By 1866, the town was described as a regional centre ‘in the midst of a fine agricultural district, where wheat, peas, and potatoes are largely grown’. By this time, a fine vineyard had been created and wine was being made in a magnificent two-storey complex to the south of the main street.
Clarendon is one of South Australia’s finest historic towns. The built heritage of Clarendon – in its winery complex, former police station, shops, institute, churches, hotel, school and houses – has been revitalised during the last twenty years.

Dating mainly from the late 1850s to the 1870s, these buildings are constructed of local stone that is mellow and warm in colour.

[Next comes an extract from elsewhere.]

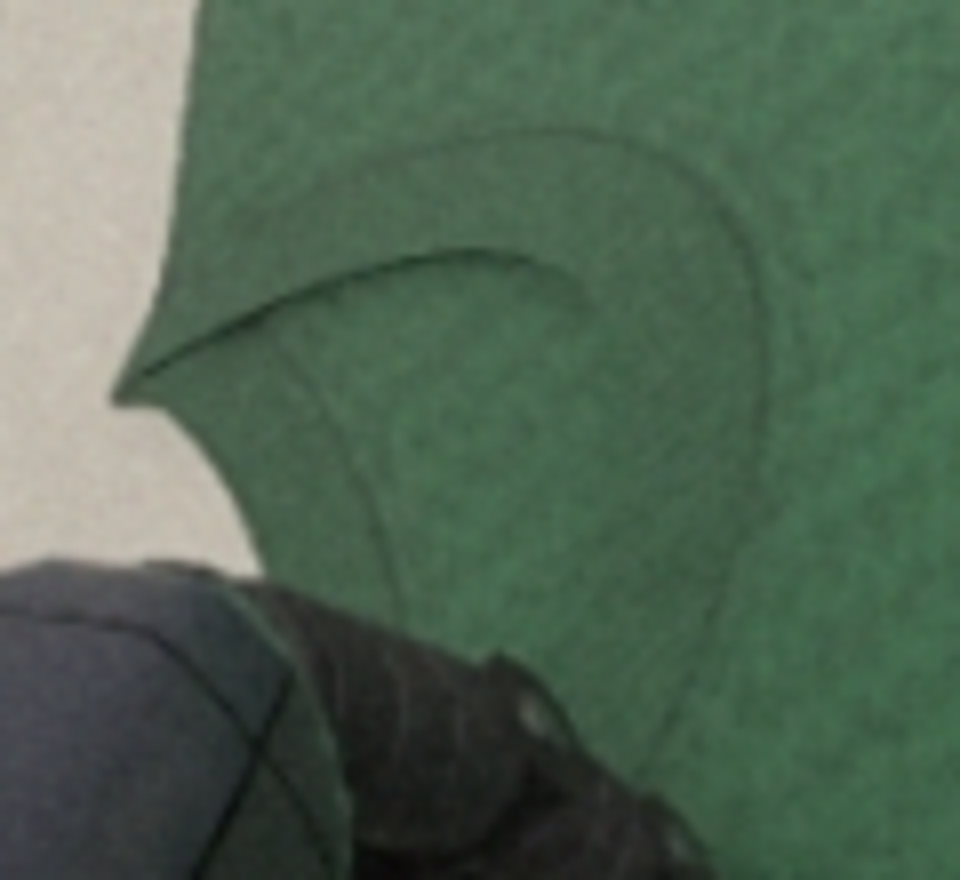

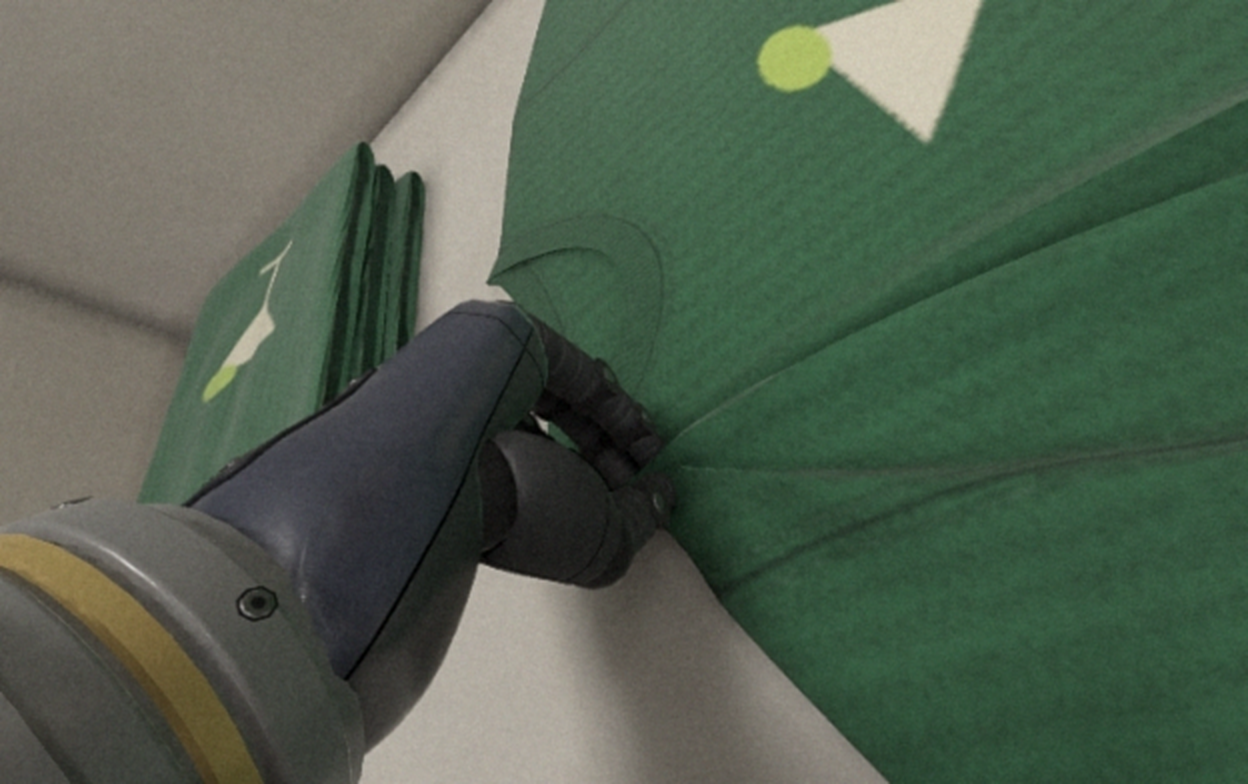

Much of the town’s early trade was built around local vineyards and around proximity to the Onkaparinga River and a rich farming hinterland. This economy was enhanced when, between 1894 and 1896 the Clarendon Weir was constructed. Eventually, the weir was linked by pipeline to Happy Valley reservoir.

By the 1940s, though, despite the fine early planning, the town and its amenities were said to wear ‘an air of neglect and even decay’. Yet within another thirty-five years, some locals and developers had seen the potential of the town’s heritage and with local government began a restoration program.

The Clarendon vineyards were developed on land purchased by William Leigh, a well-known ship’s surgeon, in December 1846. A vineyard was developed for Leigh by 1849, probably by one or other of the Morphett brothers, John and George. Later, E.J. Peake took over the management of the place and, eventually, expanded the vineyard and assisted in the construction of the winery. By the 1890s, Joseph Gillard had assumed control and was running the winery with notable success.
The buildings themselves, restored in the 1970s and 1980s, retain much of their original character.